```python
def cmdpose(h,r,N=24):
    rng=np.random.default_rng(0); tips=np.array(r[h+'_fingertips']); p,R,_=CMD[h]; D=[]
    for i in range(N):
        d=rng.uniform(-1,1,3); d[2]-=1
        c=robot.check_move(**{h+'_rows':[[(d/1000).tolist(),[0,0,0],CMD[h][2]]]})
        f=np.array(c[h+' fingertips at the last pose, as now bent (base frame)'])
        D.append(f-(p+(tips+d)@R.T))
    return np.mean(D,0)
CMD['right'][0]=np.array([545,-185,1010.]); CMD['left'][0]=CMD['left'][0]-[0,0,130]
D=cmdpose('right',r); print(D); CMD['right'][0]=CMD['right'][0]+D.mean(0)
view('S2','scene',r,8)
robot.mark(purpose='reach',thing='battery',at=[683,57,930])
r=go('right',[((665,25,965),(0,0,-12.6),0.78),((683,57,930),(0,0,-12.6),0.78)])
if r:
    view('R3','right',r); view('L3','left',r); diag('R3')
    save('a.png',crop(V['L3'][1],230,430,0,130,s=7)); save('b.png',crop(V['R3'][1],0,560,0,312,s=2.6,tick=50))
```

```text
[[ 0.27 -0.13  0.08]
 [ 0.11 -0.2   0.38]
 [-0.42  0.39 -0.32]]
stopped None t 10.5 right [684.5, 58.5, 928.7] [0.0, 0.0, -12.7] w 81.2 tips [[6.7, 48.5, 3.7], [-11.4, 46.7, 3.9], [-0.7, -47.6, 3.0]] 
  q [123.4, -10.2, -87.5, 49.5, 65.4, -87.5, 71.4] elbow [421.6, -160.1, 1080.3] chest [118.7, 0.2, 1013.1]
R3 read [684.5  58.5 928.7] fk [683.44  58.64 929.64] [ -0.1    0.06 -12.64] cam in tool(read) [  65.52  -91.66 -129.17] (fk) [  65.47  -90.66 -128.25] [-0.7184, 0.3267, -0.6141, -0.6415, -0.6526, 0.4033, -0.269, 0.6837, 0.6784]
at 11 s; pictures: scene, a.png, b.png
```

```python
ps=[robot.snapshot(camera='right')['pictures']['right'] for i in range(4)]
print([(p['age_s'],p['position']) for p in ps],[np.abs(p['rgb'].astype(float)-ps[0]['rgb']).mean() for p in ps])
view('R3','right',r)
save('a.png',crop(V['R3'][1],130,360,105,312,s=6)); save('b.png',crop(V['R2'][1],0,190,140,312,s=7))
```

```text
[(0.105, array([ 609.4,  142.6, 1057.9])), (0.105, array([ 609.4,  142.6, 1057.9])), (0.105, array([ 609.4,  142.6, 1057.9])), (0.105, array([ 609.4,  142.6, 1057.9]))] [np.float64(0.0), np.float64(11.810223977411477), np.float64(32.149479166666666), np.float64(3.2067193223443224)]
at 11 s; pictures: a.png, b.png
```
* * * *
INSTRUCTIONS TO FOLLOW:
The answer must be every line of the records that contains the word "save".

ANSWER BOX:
    save('a.png',crop(V['L3'][1],230,430,0,130,s=7)); save('b.png',crop(V['R3'][1],0,560,0,312,s=2.6,tick=50))
save('a.png',crop(V['R3'][1],130,360,105,312,s=6)); save('b.png',crop(V['R2'][1],0,190,140,312,s=7))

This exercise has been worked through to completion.